The layout of the entire town is almost just as it was at the turn of the nineteenth century.

SOMEBODY'S looking after it. Apparently a bunch of somebodies.

I'll be featuring this little burg in my next few installments. I already featured a few choice chimneys from there back a while ago.

So if you're ever tooling along the Savannah River in McCormick County, slow down and look around, because Mt. Carmel disappears awfully fast.

Saints preserve us and say it ain't so.
 

I was immediately drawn to the shutters. Likely hand-planed from local longleaf pine, they are fast and solid. The design is austere, but a faint pride of workmanship seems to flow from them. It was only faint because there was more work to do.
 

But the doors grabbed me and held me the way certain Vestiges do.
 

They have seen many successions of locks and handles, as evidenced by the round escutcheon (now empty of spindle and knobs) and by several holes that hint at a long-gone mortise lock. A closer exam of the latest padlock and hasp, partway up the meeting stile, shows that this door isn't even locked in the proper sense; the hasp is only attached to the door without the T-astragal and the screws are missing from the static door. If either of these doors were ever static, being in a store. In fact, the only thing keeping the doors together is the short hank of clothesline looped through one of the holes in each door and tied together in front.

The same lighthanded but striking workmanship can be seen in the lower panels of the doors that can be seen in the shutters; probably the same craftsman. But it is the upper panels that really catch my eye.

There are surface-mounted planks covering what was once possibly glass but more likely screen (which can be seen on the left panel sticking out behind the wood). The tops of these planks are fastened to the door with small tongues of steel shoved through loops of the same metal fastened to the upper rail.
 

It looks like these were not created when the store was closed up, but were likely put in place every night while it was in operation.

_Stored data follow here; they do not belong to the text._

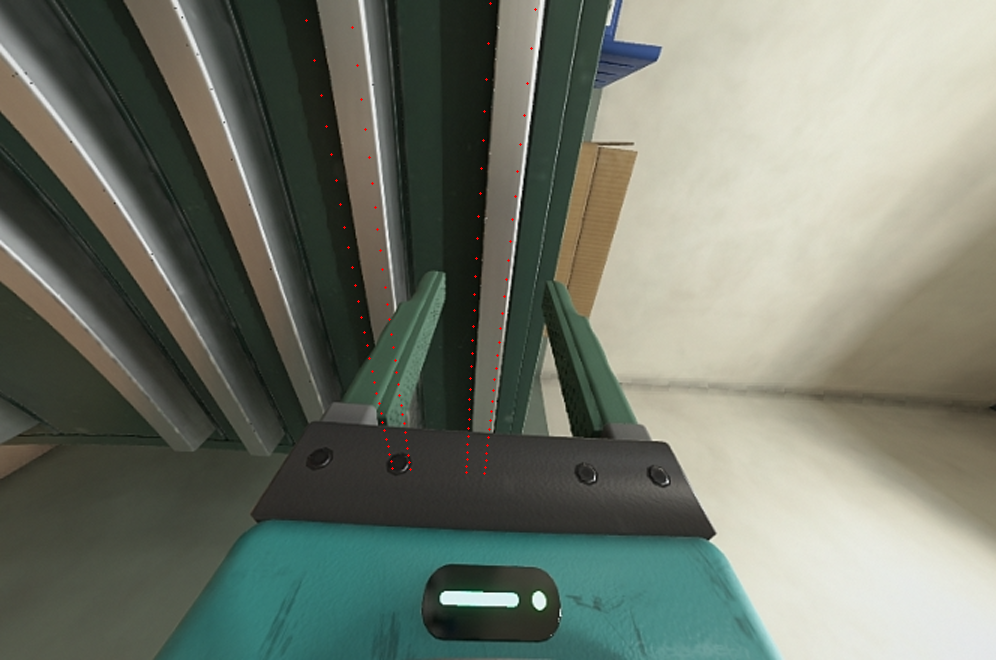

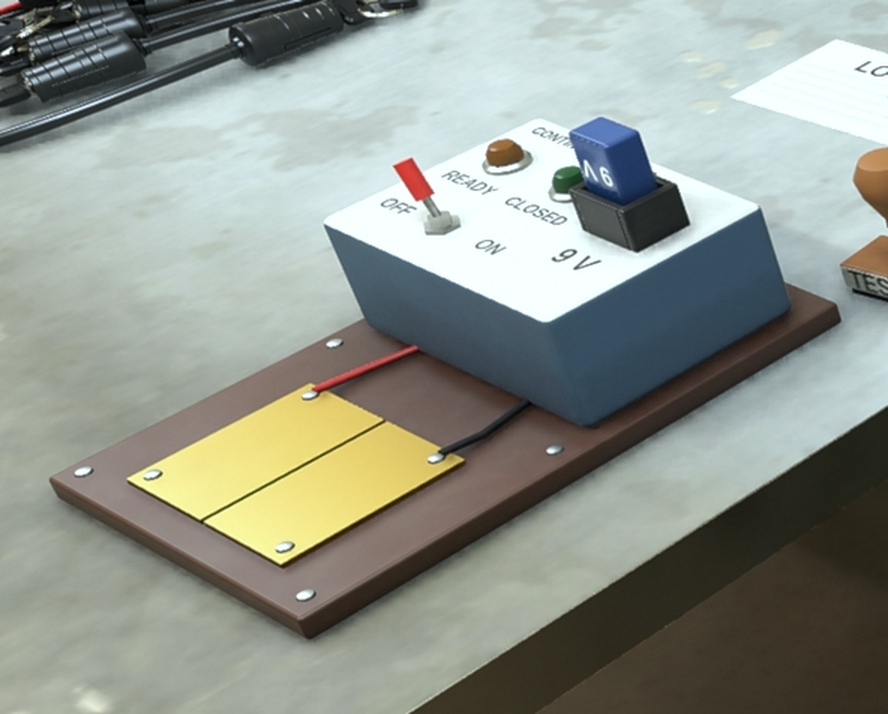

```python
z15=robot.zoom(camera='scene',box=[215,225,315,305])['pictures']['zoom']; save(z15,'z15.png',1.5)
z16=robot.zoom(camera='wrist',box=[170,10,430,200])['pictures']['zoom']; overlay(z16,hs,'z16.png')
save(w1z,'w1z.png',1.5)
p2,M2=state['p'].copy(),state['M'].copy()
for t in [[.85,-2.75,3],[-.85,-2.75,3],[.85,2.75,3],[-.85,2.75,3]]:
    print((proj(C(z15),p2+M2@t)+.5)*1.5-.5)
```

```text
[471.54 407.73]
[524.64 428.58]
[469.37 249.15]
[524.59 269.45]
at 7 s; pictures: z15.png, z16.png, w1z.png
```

What I REALLY like about the panels is that they appear to be made of extremely wide wood. Still very thin (around a quarter inch), but wide as the Savannah. The cracks in them are curved and follow the grain of the wood, proving they are not laminated from smaller pieces.

The small sign at the right says "KINDLY USE THE TRASH CAN."
I like the word "kindly." I think it should be used more often.

I can almost hear the friendly arguments of the benchsitters outside while the sudden sound of the flyswatter slaps the front counter inside.

The screen door slams.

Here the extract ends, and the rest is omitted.